Anyway if you have to crop away useful active content left/right, then I wouldn’t do it, when you crop no content just black bars, then you can crop, if you like.

I’m curious. When you upscale the vertical resolution from 480 → 528, what upscaling algorithm to you use?

I tend to do err on removing some horizontal signal (I.e. doing the 704->640 resize) than weakening the vertical signal, because… ML upscalers perform better on strong signals than weak. If they detect weak signals they’re unable to extract as much information compared to stronger ones. And at SD resolution, the actual signal loss going from 704->640 isn’t that bad, especially if one uses a lanczos/spline resizer as those are pretty good at choosing signal instead of noise for retention.

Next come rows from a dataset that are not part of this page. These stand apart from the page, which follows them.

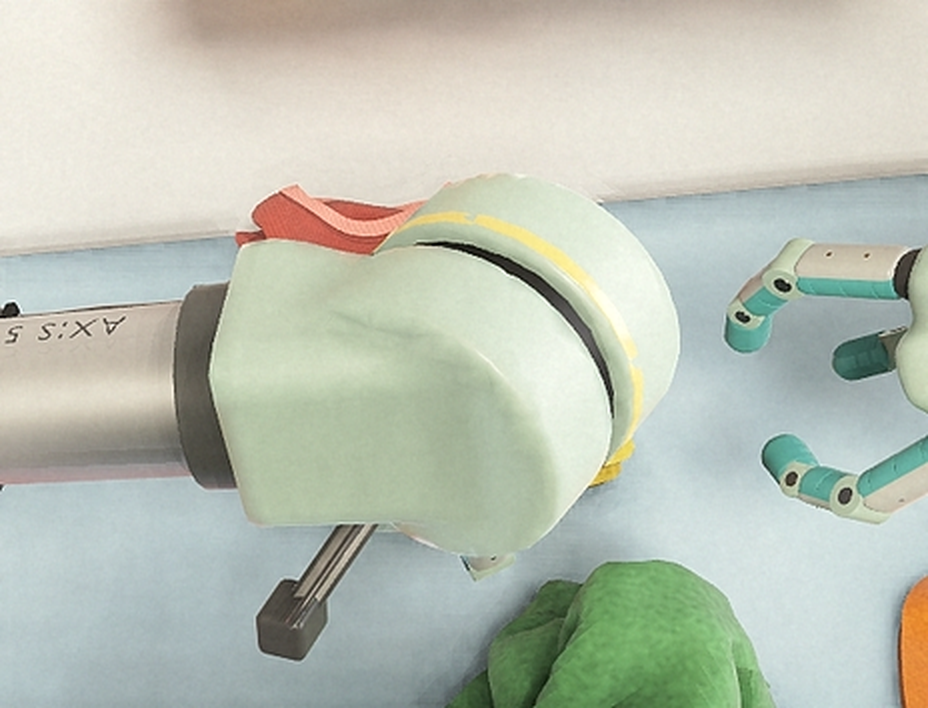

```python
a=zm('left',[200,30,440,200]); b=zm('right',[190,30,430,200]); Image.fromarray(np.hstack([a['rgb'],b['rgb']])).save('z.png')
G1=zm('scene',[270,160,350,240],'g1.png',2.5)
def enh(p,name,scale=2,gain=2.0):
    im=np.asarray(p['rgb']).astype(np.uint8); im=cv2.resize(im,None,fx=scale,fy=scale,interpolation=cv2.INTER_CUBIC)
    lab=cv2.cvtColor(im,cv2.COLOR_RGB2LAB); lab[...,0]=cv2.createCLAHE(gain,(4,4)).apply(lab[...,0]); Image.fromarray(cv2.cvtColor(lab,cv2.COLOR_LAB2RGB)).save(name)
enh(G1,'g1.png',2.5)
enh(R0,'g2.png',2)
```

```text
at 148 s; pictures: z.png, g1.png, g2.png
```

Personally I do the 640x480 resize then upscale with ML. The 4:3 ratio makes the target resolutions more “natural” also, which is another small boon. 1.5x: 960x720, 2x: 1280x960, 2.25x: 1440x1080.

If you have the ITU spec at hand, does it say anything about why they propose stretching the vertical dimension?

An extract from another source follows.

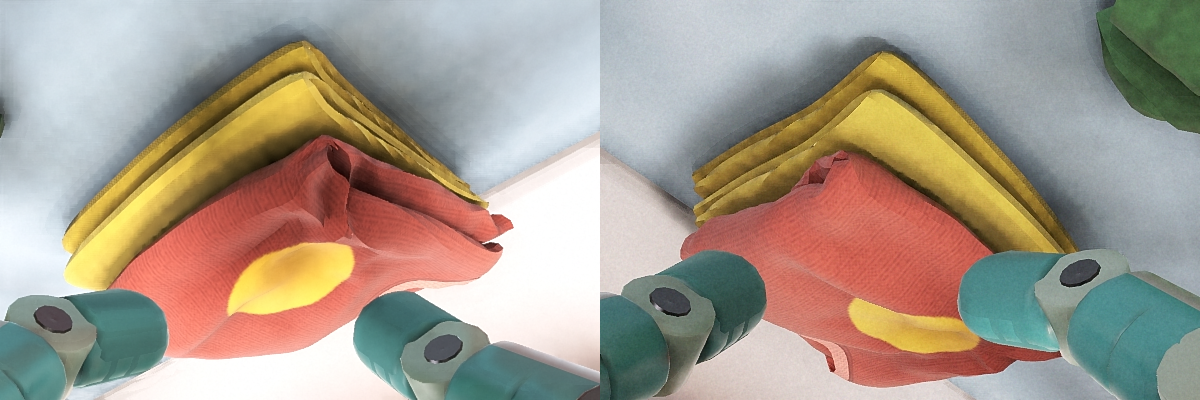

Often I use Spline Value 2 or 4, the result is sharper than using Lanczos and some models specially Starlight is better having a little bit harder footage. Yes stretch does weaken but heavy reconstruction models compensates. I can’t say for sure this method is the best, I just can observe and and my experience here is do never lower source resolution because it’s always a loss

Yes but I don’t have 2.25x Starlight. I do 2x SLM then again 2xSLM on I go the final resolution into hybrid with scale and doing other things like dehalo and add grain.

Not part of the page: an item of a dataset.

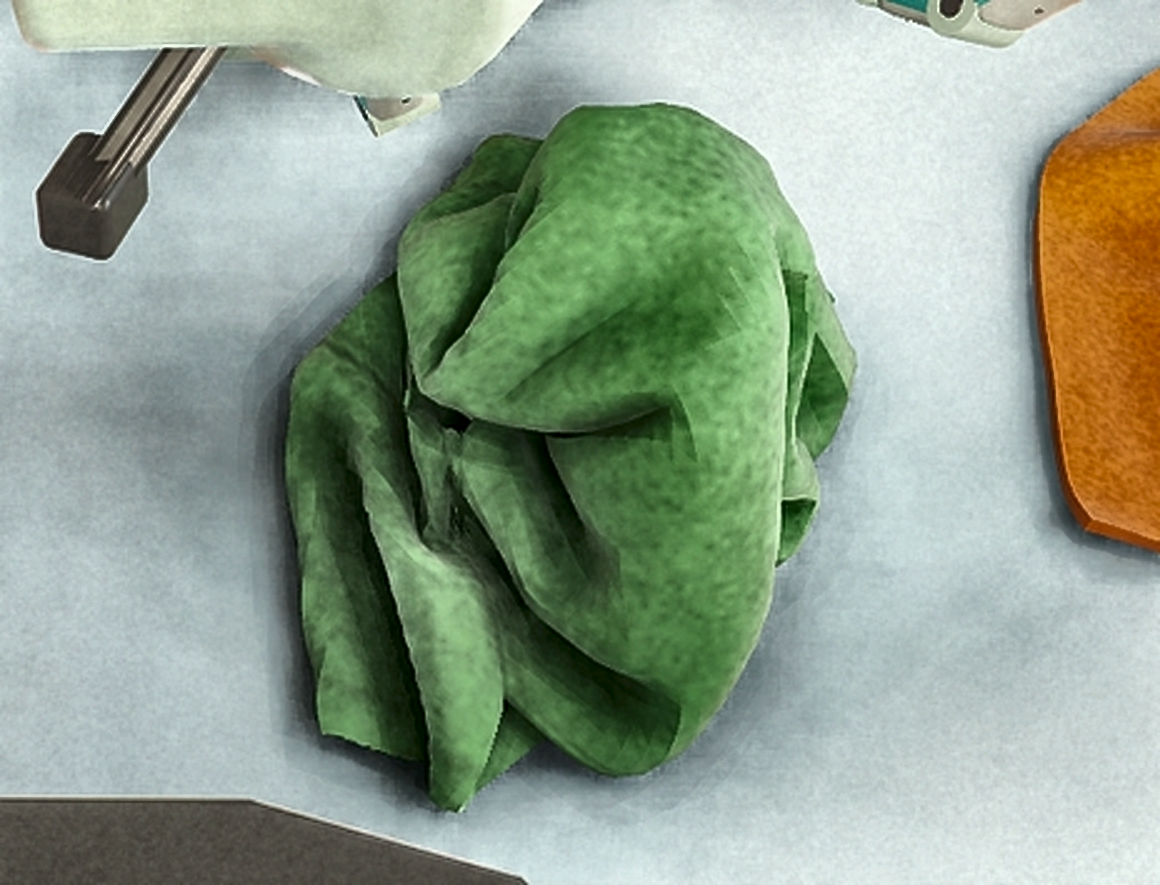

I refered to “IanTopaz” post he wrote he has 480p, 704x528 or 720x540 is also 4:3. With 540p you hit exactly 2160p when doing 4x or dual (x2 x2) upscale. PAL is 720 x 576, I do here 768x576 when it’s made for 4:3

EDIT:
I just made a mistake. Neither downscaling to 640 horizontally nor stretching to 540 vertically is ideal here, there is something better. User “IanTopaz” wrote that he has 720x480 DV Source → do not scale this when its made for 4:3 play

Upscale 720x480 directly with Topaz, for example 3x gives you 2160x1440, and then compress upscaled one from 2160x1440 to 1920x1440 :wink: This step is not a loss, but rather a gain when you have to get to 4:3, you deliver your upscale model the full native pixels.